Mobile devices typically have less CPU and memory than desktops. ffmpeg.wasm can run on mobile, and it works fine for short clips of a few seconds, but processing large files can take too long or even crash the browser.

No File System Access

The browser sandbox means ffmpeg.wasm has no access to the real file system. Everything goes through an in-memory virtual FS. For large files, this means the entire file must be loaded into browser memory, which can cause slow performance and high memory usage.

ffmpeg.wasm vs Server-Side FFmpeg: When to Use Each

Choosing between ffmpeg.wasm and a traditional server-side FFmpeg setup depends on your project’s requirements. You should consider factors like file size, privacy concerns, and processing environment.

Use ffmpeg.wasm when:

• Processing is happening on the client, and you want privacy-sensitive media or data to stay local
• You’re building a demo or prototyping tool
• Files are small (under 500 MB), and you want to process one file at a time
• You want to avoid backend setup entirely

Use server-side FFmpeg when:

• Files are large, or processing takes more than a few seconds
• You need to batch process many files in parallel
• You want consistency and reliability in production
• You need advanced codec support or custom FFmpeg builds
• You’re running in a Node.js, serverless, or containerised environment

The table below shows a quick comparison between ffmpeg.wasm and server-side FFmpeg:

Beyond ffmpeg.wasm: When to Use a Video API

ffmpeg.wasm is a great tool for quick, in-browser video tasks like trimming clips and converting formats, but it has its limitations. If your product needs to handle large files, batch processing, or automated video creation from templates, relying on ffmpeg.wasm isn’t efficient. Browsers can slow down or even crash, and memory usage also spikes.

While you can use FFmpeg on the server side for such tasks, it can also get challenging for complex workflows or when you need to process hundreds of videos. This is where a video API like Shotstack can be helpful.

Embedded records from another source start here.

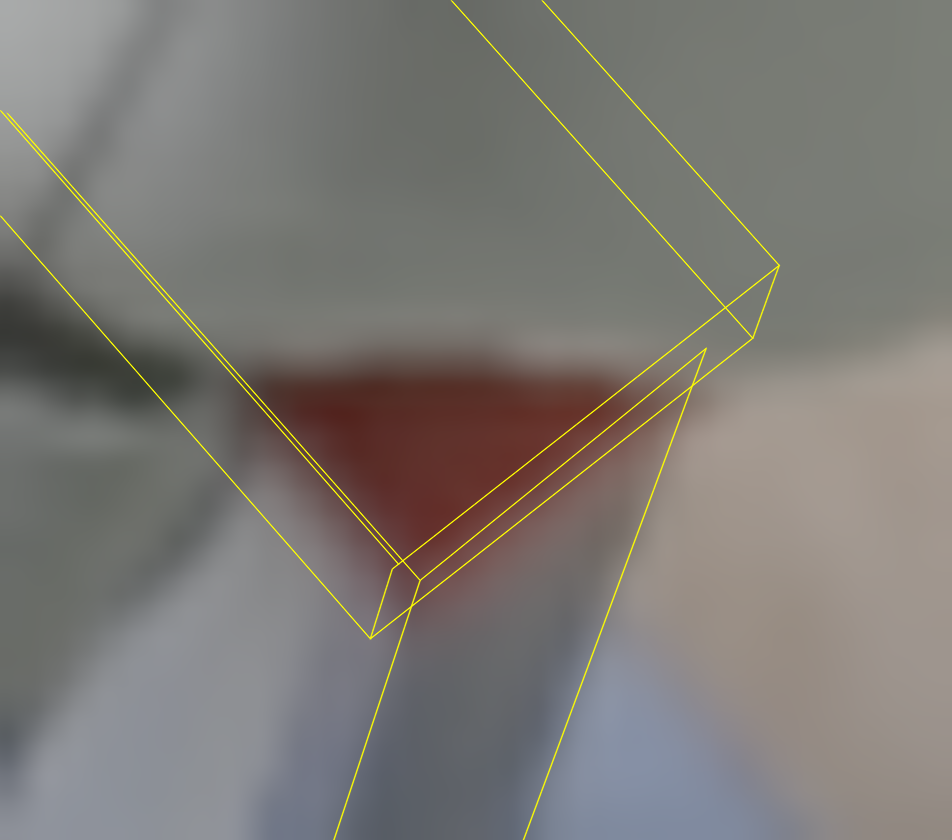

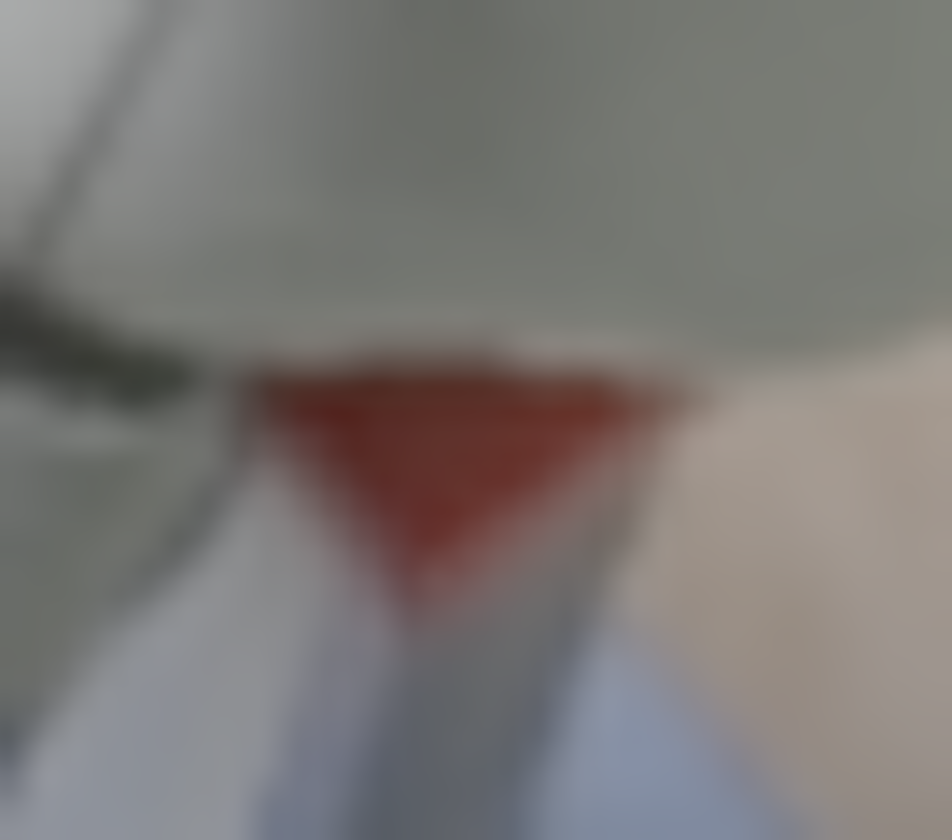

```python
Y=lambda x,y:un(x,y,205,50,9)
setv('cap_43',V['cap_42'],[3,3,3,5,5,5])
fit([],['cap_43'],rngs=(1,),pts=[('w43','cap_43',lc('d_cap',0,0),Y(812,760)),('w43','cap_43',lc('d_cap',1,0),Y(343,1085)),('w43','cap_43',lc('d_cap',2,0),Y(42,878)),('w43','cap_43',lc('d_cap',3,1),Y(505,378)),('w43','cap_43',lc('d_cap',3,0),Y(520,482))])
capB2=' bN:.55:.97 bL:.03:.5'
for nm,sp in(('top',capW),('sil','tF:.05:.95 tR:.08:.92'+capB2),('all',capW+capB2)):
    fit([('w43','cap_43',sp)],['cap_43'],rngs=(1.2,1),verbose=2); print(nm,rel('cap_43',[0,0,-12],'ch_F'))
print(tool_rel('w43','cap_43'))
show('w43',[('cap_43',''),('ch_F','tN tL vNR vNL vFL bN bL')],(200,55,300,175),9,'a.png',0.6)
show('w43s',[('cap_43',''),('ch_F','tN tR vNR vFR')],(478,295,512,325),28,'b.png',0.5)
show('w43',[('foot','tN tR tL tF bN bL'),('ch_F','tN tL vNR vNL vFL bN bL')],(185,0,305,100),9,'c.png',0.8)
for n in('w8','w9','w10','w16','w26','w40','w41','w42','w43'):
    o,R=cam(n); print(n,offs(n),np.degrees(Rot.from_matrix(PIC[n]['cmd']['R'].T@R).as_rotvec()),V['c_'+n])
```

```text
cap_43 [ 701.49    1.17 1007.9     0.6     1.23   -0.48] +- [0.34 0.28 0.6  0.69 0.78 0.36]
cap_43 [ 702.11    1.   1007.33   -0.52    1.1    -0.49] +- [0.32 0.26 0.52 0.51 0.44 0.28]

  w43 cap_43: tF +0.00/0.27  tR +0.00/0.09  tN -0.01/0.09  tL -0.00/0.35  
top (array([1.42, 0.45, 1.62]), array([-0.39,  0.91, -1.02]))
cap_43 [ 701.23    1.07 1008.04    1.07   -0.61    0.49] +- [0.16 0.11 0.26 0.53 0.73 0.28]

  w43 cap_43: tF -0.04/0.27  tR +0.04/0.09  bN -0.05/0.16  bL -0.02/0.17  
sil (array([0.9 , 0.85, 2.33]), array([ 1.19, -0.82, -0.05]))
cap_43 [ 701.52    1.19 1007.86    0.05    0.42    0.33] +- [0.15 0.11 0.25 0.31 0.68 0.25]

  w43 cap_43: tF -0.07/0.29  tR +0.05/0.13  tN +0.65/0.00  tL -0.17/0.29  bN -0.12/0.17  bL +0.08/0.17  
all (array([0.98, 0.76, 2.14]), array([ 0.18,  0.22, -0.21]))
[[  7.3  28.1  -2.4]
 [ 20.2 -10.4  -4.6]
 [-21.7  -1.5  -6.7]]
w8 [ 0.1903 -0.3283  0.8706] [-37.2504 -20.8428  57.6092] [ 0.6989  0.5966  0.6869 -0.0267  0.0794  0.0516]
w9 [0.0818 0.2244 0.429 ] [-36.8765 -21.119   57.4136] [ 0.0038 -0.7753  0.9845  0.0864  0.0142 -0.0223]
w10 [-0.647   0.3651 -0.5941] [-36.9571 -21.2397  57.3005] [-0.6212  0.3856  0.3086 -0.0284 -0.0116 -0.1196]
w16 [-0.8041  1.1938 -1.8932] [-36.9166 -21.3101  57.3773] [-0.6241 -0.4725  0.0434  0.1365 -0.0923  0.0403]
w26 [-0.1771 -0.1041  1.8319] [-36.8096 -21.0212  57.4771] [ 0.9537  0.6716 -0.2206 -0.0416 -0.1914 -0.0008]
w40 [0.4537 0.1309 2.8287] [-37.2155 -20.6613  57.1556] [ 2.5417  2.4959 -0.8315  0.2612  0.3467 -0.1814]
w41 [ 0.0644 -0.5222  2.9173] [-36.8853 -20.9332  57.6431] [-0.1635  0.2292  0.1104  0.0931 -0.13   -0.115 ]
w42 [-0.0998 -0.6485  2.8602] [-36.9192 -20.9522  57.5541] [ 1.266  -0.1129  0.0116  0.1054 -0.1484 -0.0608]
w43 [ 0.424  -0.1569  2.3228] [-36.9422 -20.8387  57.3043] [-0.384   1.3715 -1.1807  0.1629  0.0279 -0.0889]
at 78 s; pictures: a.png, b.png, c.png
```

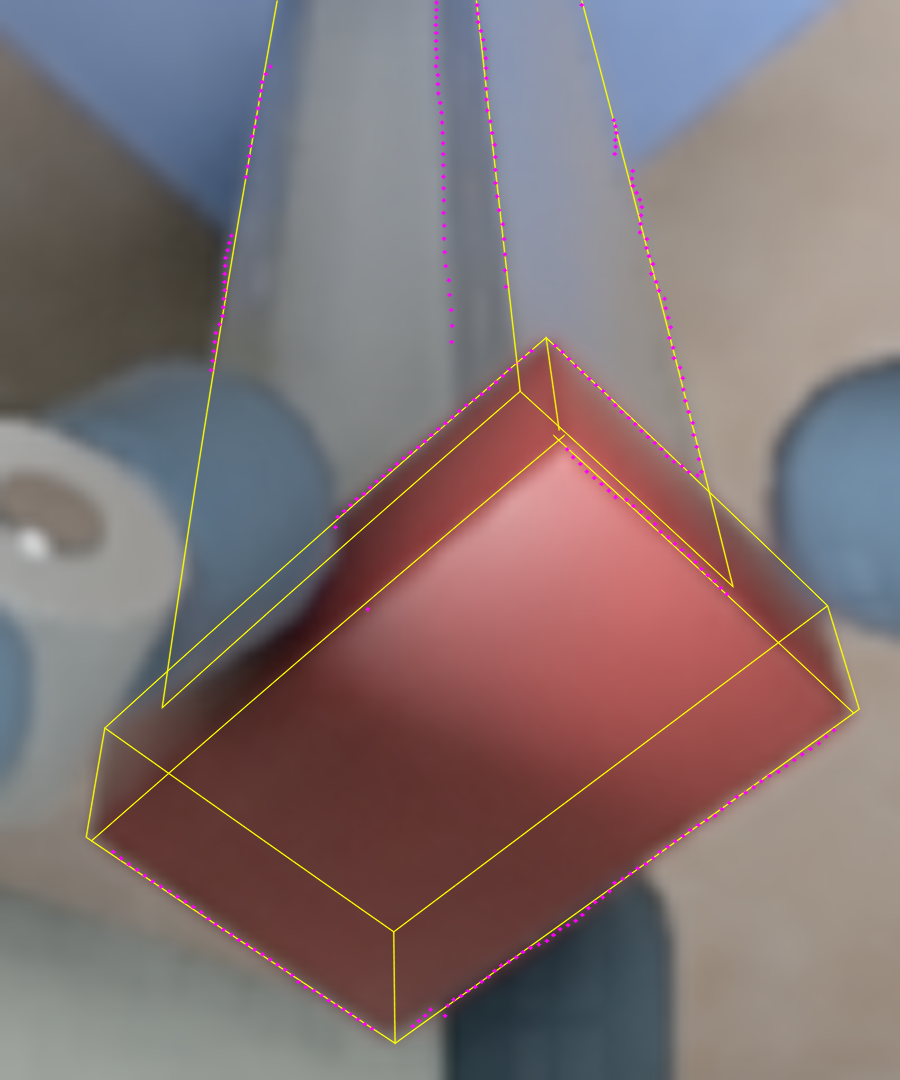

Shotstack’s cloud-based video API lets you define your video edits in a JSON timeline, and Shotstack’s servers do all the work, including downloading assets, preprocessing, rendering, encoding, and producing the final video. It lets you scale automatically and build repeatable workflows.

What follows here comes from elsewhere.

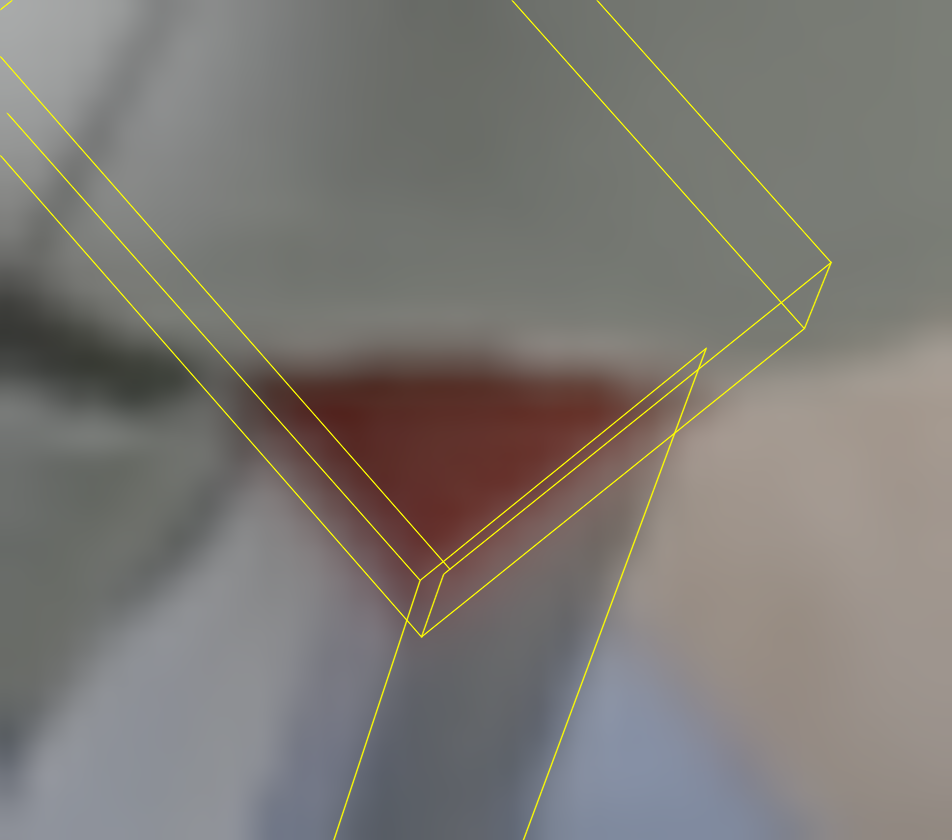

With Shotstack, you can generate videos programmatically, add dynamic content, and render high-quality outputs without worrying about client-side limitations or the complexities of working with FFmpeg on the server-side. Try it free.

FAQs

What is ffmpeg.wasm?

ffmpeg.wasm is a WebAssembly/JavaScript port of FFmpeg that lets you process audio and video files directly in the browser without a server. It compiles FFmpeg’s native code into WASM so it runs inside modern browsers.

How do I install ffmpeg.wasm?

You can install ffmpeg.wasm via npm with this command: npm install @ffmpeg/ffmpeg @ffmpeg/util. For self-hosting the WASM binary, also install @ffmpeg/core.

Does ffmpeg.wasm work in all browsers?

No. It requires browsers that support SharedArrayBuffer under cross-origin isolation. Older browsers or ones without this support will not be able to run ffmpeg.wasm.

Is ffmpeg.wasm suitable for production use?

It can work in production for small, client-side tasks, but performance limitations and cross-origin requirements make it less reliable than native server FFmpeg for large files and heavy workflows.

What video formats does ffmpeg.wasm support?

ffmpeg.wasm supports H.264, H.265, VP8, VP9, MP3 (via LAME), OGG, Opus, and WebP. It also includes support for subtitle rendering via libass and font rendering via FreeType.

Why is ffmpeg.wasm slow in the browser?

WebAssembly runs slower than a native binary, and the browser also imposes memory limits. Without multithreading or with large files, transcoding is significantly slower than server-side FFmpeg.

How do I use ffmpeg.wasm in React?

Install @ffmpeg/ffmpeg, store the instance in a useRef, load it inside a useEffect, and interact with its API. Use a guard to prevent double-loading, and always revoke blob URLs to prevent memory leaks.

How do I enable SharedArrayBuffer for ffmpeg.wasm?

Serve your site with cross-origin isolation headers: Cross-Origin-Opener-Policy: same-origin and Cross-Origin-Embedder-Policy: require-corp. This enables the SharedArrayBuffer support needed by ffmpeg.wasm.